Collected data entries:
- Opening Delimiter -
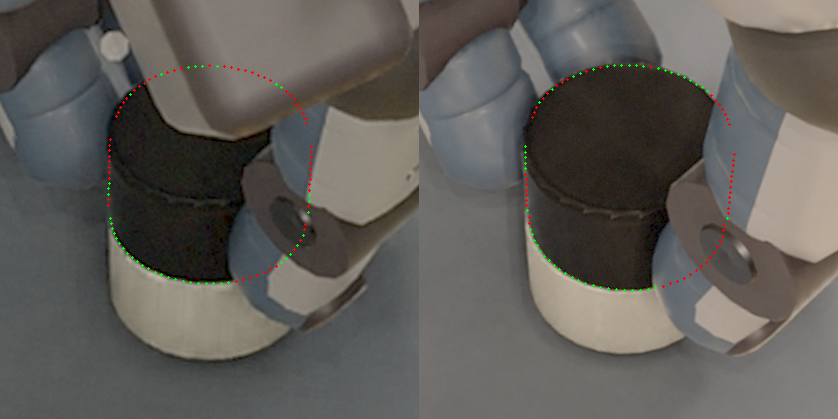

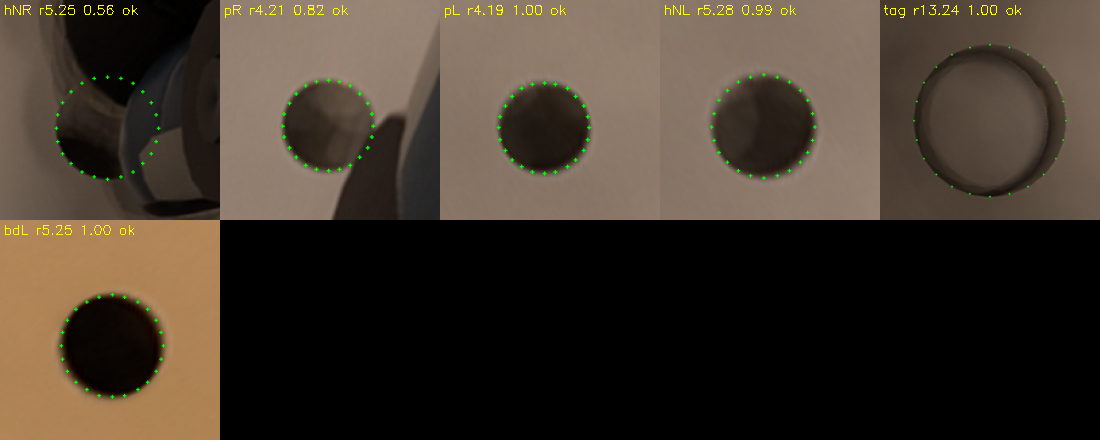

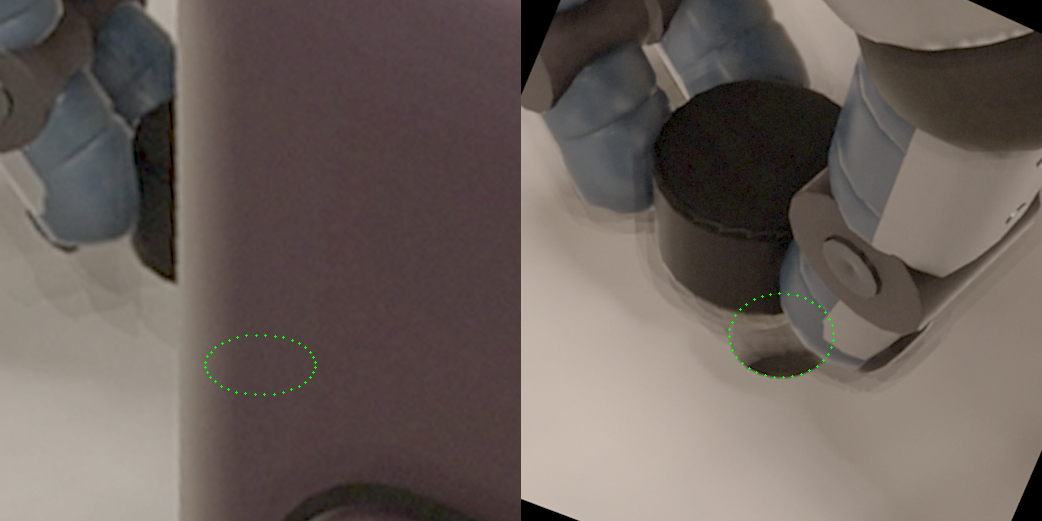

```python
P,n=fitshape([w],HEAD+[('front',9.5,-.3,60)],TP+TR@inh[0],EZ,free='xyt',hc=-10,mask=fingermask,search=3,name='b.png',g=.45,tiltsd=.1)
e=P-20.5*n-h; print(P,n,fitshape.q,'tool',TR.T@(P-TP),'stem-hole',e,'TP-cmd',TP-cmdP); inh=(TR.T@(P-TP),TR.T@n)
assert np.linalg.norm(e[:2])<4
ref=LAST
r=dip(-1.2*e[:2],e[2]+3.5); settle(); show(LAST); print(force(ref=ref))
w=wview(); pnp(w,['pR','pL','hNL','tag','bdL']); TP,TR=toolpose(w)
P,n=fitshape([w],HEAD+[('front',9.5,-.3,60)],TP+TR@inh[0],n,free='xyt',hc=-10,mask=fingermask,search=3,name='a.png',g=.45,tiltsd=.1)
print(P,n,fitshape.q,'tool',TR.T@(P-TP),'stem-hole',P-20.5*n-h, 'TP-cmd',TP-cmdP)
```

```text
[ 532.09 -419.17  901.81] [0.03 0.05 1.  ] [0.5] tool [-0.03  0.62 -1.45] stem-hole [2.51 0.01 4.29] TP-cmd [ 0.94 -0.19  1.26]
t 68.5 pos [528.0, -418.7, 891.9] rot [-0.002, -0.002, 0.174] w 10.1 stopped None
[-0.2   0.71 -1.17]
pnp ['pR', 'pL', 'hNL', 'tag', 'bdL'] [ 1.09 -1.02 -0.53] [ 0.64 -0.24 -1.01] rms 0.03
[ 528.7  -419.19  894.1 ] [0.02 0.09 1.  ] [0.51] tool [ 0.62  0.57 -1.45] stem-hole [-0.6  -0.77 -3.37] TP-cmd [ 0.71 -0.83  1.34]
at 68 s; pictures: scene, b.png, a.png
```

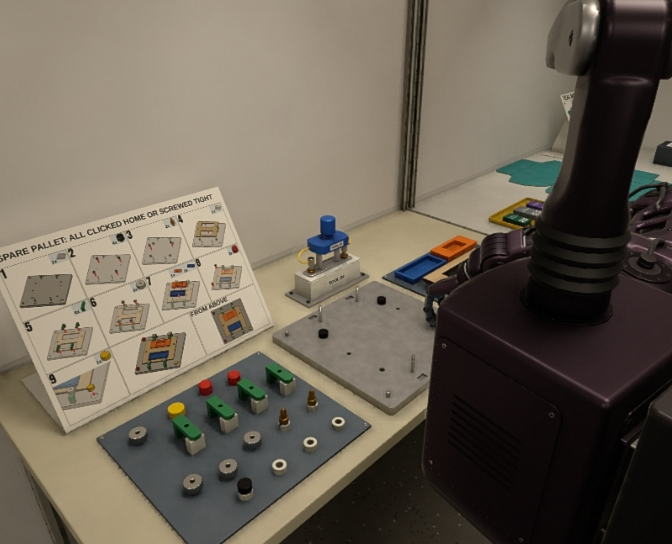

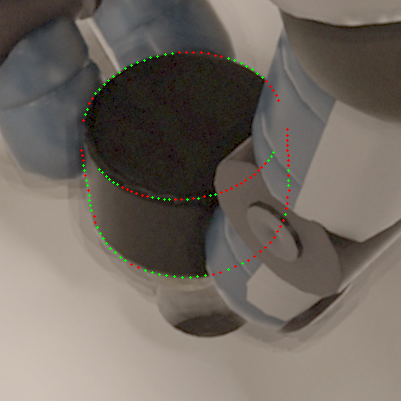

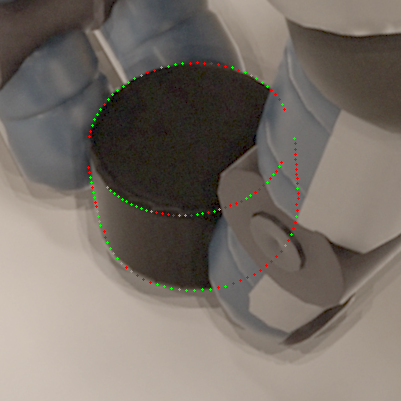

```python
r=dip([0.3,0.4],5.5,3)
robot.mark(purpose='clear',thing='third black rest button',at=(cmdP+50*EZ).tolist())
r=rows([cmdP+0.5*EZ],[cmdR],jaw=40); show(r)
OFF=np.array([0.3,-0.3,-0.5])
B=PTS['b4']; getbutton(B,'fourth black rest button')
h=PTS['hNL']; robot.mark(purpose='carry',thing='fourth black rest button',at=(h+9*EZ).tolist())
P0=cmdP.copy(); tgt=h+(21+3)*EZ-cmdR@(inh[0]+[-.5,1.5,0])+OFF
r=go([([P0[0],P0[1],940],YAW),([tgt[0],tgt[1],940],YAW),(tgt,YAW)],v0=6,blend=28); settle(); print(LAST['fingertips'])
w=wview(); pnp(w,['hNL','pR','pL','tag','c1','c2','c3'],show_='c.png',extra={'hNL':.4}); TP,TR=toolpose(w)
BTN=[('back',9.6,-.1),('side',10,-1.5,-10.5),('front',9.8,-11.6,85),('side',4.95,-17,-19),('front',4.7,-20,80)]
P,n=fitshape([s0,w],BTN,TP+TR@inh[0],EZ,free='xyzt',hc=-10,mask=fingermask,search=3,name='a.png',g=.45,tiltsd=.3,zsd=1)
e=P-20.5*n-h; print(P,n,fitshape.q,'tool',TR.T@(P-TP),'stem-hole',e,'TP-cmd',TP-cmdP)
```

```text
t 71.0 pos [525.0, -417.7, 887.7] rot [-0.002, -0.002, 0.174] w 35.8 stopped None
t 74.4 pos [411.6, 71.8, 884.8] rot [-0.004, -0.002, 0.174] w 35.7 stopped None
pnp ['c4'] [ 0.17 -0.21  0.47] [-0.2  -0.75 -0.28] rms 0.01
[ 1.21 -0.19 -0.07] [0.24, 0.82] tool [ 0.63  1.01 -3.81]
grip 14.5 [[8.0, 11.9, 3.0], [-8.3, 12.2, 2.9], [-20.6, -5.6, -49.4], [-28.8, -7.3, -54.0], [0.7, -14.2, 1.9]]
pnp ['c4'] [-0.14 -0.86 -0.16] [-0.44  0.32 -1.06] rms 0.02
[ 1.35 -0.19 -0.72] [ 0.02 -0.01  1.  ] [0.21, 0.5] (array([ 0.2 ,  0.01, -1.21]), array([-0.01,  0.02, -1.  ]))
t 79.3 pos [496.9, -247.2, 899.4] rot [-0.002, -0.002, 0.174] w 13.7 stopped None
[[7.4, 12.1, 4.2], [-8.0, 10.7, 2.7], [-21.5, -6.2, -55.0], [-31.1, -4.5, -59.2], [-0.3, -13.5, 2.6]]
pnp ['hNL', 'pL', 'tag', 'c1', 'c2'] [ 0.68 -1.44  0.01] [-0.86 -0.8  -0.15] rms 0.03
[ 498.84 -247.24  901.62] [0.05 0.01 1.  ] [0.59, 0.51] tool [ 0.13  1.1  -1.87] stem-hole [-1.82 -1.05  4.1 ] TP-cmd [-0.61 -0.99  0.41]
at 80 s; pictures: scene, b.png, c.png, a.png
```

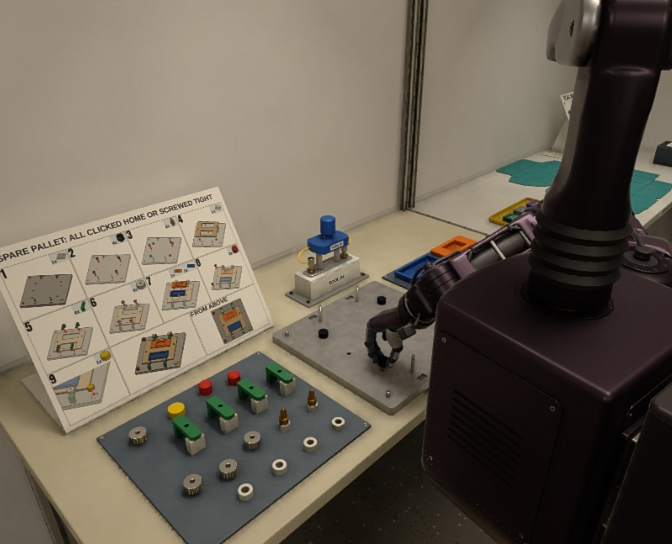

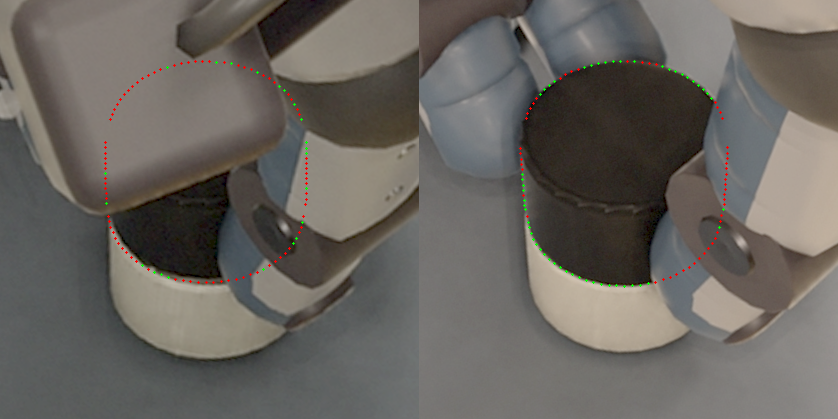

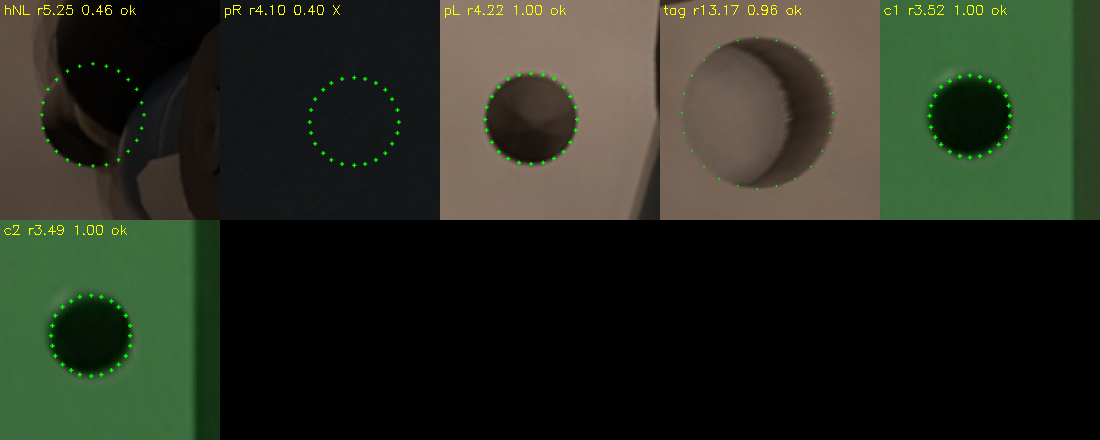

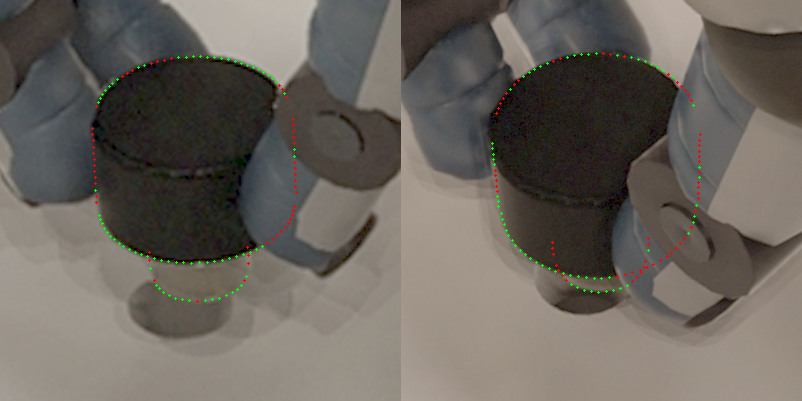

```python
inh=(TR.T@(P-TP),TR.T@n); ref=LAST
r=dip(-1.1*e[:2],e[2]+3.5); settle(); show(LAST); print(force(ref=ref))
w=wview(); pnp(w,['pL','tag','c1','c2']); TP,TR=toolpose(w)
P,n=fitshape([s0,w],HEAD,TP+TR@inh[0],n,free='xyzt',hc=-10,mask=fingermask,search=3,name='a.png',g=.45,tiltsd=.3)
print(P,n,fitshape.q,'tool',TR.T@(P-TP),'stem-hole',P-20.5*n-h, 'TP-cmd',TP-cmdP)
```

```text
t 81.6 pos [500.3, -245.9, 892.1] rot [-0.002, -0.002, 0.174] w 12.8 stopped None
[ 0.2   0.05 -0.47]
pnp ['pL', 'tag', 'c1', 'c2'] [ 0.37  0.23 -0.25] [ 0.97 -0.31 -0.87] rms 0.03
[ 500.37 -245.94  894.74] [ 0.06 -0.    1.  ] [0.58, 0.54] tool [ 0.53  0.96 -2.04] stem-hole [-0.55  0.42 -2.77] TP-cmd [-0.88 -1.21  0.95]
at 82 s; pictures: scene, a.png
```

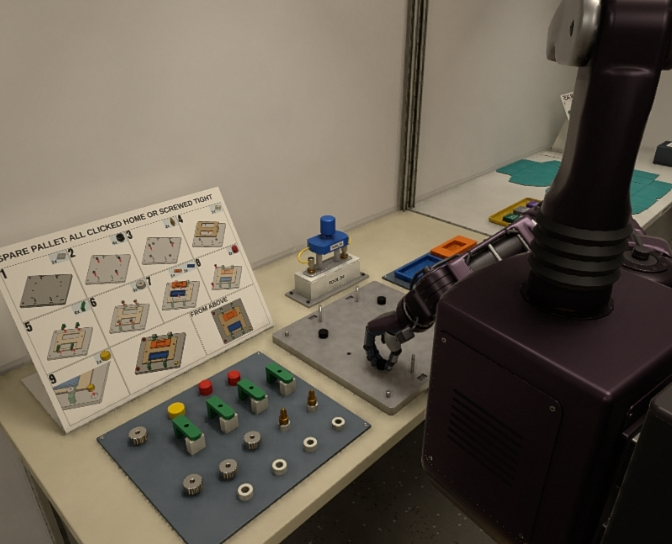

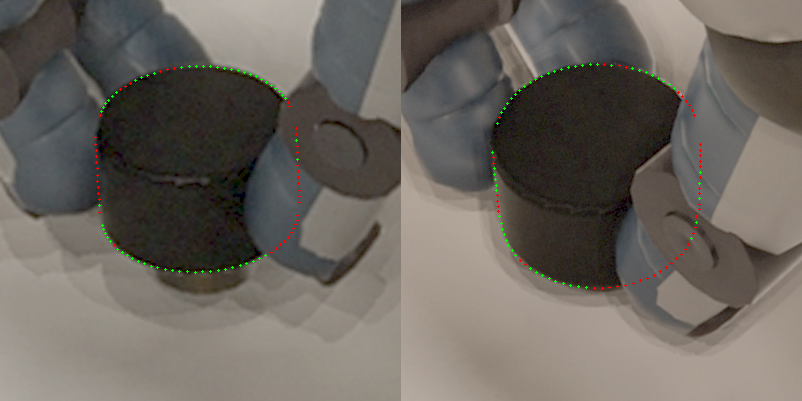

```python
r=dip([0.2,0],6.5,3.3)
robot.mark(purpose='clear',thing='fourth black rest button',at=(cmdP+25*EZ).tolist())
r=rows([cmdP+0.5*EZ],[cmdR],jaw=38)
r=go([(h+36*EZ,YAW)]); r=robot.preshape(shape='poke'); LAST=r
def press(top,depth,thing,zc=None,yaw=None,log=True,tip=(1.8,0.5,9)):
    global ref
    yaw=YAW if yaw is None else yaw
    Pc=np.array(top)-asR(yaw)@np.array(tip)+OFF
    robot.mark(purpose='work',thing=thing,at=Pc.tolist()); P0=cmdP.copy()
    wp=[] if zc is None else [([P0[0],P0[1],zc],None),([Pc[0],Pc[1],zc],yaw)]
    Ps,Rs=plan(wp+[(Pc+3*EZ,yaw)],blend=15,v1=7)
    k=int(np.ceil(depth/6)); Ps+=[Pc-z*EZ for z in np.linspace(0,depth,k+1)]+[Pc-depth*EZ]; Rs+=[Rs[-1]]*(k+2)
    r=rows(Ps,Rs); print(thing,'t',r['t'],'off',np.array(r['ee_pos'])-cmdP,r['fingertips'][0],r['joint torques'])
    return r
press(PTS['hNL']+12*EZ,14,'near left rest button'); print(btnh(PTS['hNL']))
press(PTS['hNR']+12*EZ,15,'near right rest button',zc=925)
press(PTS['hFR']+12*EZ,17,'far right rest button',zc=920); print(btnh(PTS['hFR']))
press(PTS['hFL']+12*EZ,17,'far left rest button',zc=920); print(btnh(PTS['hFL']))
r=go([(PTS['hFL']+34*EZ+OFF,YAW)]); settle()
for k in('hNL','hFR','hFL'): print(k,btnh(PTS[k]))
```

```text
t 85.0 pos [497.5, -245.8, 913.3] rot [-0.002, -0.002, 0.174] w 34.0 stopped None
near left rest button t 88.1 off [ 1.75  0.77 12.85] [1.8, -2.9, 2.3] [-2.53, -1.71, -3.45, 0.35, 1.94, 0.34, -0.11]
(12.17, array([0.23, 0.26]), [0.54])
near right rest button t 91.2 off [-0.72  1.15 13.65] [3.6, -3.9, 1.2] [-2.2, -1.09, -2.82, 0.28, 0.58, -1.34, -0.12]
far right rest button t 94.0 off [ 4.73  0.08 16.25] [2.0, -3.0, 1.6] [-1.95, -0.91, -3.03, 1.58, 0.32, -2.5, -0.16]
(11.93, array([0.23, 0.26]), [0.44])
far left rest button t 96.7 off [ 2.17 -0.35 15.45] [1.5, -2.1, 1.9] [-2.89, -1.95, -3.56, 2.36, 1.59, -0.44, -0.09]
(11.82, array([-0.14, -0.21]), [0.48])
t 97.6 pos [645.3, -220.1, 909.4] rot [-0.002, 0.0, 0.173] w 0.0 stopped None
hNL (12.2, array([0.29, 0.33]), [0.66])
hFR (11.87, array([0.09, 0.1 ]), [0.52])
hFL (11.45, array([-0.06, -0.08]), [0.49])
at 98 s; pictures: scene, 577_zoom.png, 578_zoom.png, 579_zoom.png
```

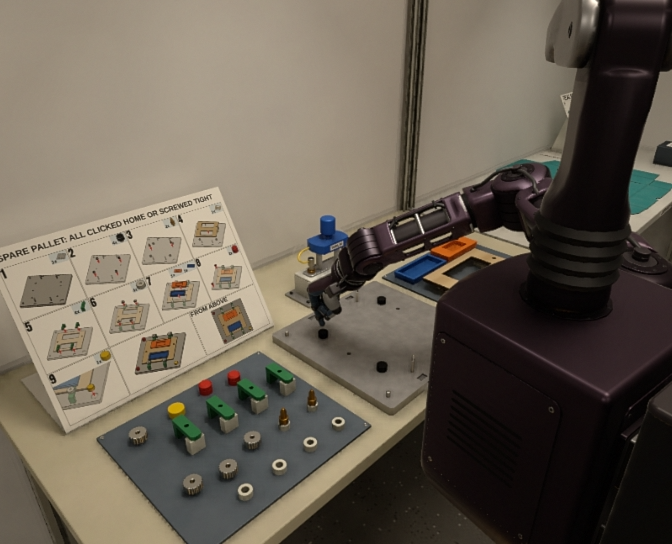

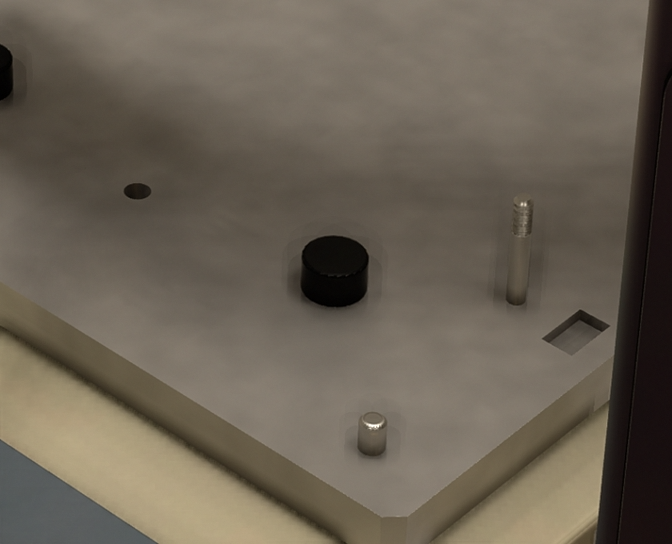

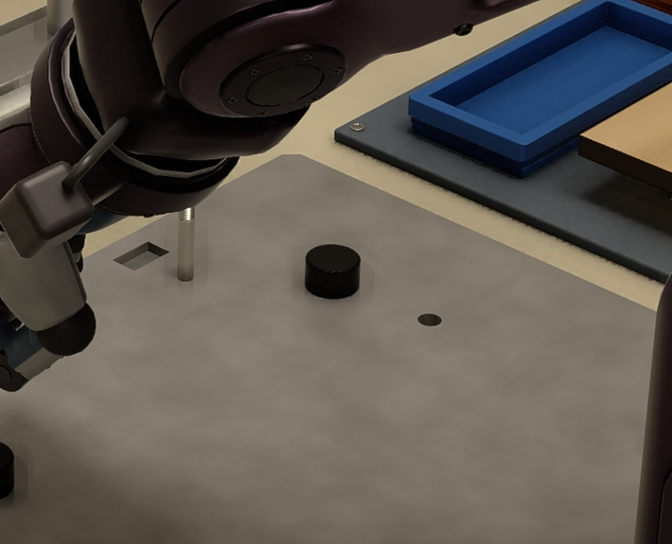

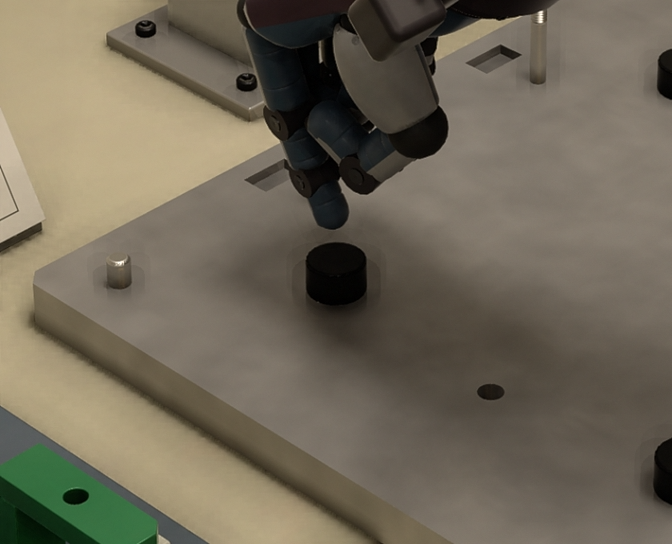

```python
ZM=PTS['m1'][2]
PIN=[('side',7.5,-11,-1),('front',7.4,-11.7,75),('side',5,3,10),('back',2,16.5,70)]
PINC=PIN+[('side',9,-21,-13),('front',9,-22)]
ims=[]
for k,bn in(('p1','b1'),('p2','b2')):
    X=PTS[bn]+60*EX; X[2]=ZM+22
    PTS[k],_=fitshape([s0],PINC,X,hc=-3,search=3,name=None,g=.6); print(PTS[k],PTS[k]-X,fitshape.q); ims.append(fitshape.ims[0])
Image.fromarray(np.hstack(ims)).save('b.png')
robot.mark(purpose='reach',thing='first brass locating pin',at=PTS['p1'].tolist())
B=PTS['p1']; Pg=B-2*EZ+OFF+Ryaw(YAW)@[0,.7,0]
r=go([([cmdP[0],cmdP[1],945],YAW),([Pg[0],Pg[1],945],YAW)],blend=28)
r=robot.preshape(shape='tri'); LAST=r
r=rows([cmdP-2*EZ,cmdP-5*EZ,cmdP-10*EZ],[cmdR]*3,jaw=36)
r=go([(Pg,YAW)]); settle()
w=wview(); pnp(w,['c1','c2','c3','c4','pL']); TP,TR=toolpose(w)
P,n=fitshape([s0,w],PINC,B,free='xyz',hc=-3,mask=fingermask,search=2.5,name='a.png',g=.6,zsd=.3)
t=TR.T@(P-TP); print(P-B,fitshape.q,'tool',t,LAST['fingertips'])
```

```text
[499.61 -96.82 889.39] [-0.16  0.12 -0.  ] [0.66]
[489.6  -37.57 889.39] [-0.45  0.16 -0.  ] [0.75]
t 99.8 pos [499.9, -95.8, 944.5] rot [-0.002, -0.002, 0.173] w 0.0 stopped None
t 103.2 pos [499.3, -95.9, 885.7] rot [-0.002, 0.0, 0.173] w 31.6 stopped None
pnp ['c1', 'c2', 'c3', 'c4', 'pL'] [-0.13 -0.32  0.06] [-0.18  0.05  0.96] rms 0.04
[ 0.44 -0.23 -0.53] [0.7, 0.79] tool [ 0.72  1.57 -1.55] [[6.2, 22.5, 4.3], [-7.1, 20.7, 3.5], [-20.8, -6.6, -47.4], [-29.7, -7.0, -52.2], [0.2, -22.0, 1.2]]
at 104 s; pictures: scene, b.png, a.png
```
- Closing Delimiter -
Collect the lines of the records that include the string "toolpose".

w=wview(); pnp(w,['pR','pL','hNL','tag','bdL']); TP,TR=toolpose(w)
w=wview(); pnp(w,['hNL','pR','pL','tag','c1','c2','c3'],show_='c.png',extra={'hNL':.4}); TP,TR=toolpose(w)
w=wview(); pnp(w,['pL','tag','c1','c2']); TP,TR=toolpose(w)
w=wview(); pnp(w,['c1','c2','c3','c4','pL']); TP,TR=toolpose(w)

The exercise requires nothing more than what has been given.